Katy Perry, Lauren Sánchez et Gayle King.
Voici le trio de tête de la Blue Origin Mission, un équipage entièrement féminin qui a décollé dans l'ouest du Texas, à environ 100 kilomètres d’altitude, à bord d'une fusée, avant un retour rassurant à la terre ferme ce 14 avril 2025, abondamment commenté dans les médias et sur les réseaux sociaux.
Escale spatiale spectaculaire effectuée en compagnie d'une spécialiste des fusées (Aisha Bowe) naturellement, d'une chercheuse en bioastronautique (Amanda Nguyen) et même, ce qui n'a pas grand chose à voir on en conviendra... d'une productrice de cinéma (Kerianne Flynn).

Décoller pour l'espace, moyennant finances. Ca, c'est ces dernières années l'un des rêves sacrés des milliardaires et multi-milliardaires d'aujourd'hui. Explorer les confins des étoiles pour le plaisir, en embarquant au passage une popstar légèrement has been afin de susciter l'émoi people, d'accord... mais à quel prix ? C'est ce dont s'offusquent globalement les internautes, pas vraiment fan de cette idée que l'on nous vend... Comme du féminisme !
C'est la bonne blague de la semaine.
Qui dit équipage entièrement féminin dit féminisme.

Enfin, c'est ce que les instigateurs de cette "Blue Mission" s'exercent à défendre dur comme fer, rappelant que l'on a avait pas vu un équipage exclusivement féminin s'envoler pour l'espace depuis un demi siècle. Cet événement très médiatisé a même donné lieu à quelques images soi disant "empouvoirantes", comme celle de Katy Perry embrassant le sol, enfin parvenue à retrouver le sable terrestre, suite à son expédition aller-retour de 11 minutes, se réjouissant : "le plus important, c’est de créer de l’espace pour les prochaines femmes, montrer que les femmes doivent occuper l’espace".
Ou cette déclaration de sa coéquipière Gayle King : "Imaginez les réactions des jeunes femmes face à ce que cela représente !".
Les internautes, eux, imaginent des choses beaucoup plus pragmatiques : le coût écologique d'une telle excentricité. Florilège du côté du média Brut : "Le monde marche sur la tête", "Les riches se font plaisir", "Katy Perry devient l'égérie de la pollution", "Ou comment aller à l'encontre du bon sens climatique", peut-on lire. Des fans de Katy Perry s'en attristent.

Mais ce n'est pas tout...
Le média écolo VERT délivre un verdict sans appel : "On estime à 24 tonnes la quantité de carburant nécessaire pour lancer la fusée. La quantité de CO2 émise à chaque lancement s’élève à 93 tonnes. Si l’on divise ce total par le nombre de passagères dans la capsule ce lundi – c’est-à-dire six –, chacune d’entre elles serait responsable de l’émission de 15,5 tonnes de CO2. Soit l’équivalent de ce qu’émet un·e Français·e en… un an et demi".

Ca fait mal, non ?
On peine à comprendre la valeur "féministe" d'un projet qui va complètement à l'encontre de la lutte pour le respect de l'environnement. Un combat qui a toujours fait partie des mobilisations pour les droits des femmes. L'écoféminisme, notamment, démontre largement l'étroite relation entre le respect de la planète, et celui des femmes.
Les féministes, oui, mais pas forcément Katy Perry.

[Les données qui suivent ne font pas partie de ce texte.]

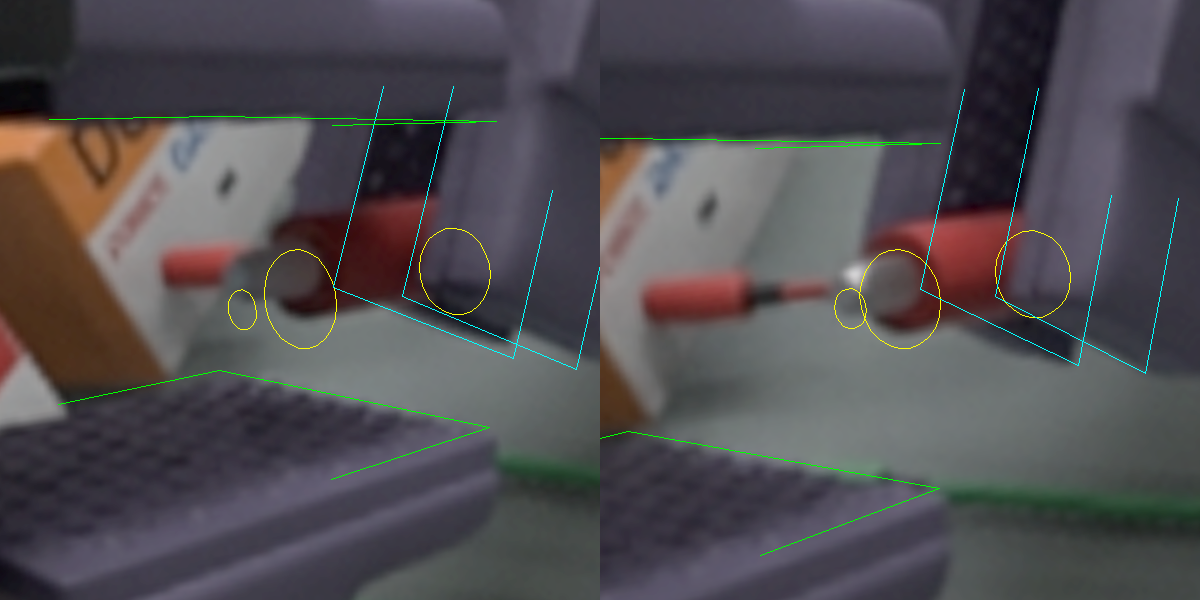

"Ce n’est pas parce qu’on est une femme qu’on a le droit de dégrader l’environnement", fustige à VERT Emmanuelle Rio, enseignante-chercheuse en physique à l’Université Paris-Saclay. Précisant : "Les femmes ont toute leur place dans la construction d’un monde qui ne court pas à sa perte".
Du projet émane aussi une ambition délicatement capitaliste qui "tease" volontiers les nombreuses escales spatiales auxquelles l'on peut s'attendre dans les années à venir, avec l'expansion et la banalisation d'une velléité de "colonisation" (un terme malheureux mais employé sans complexes par bien des "entrepreneurs").
Il semble en tout cas bien loin le temps où Katy Perry préférait s'adresser à ceux que ce système patriarcal - bien que soucieux de proposer du "feminism washing" : opportuniste et factice - malmène, comme la communauté LGBTQ.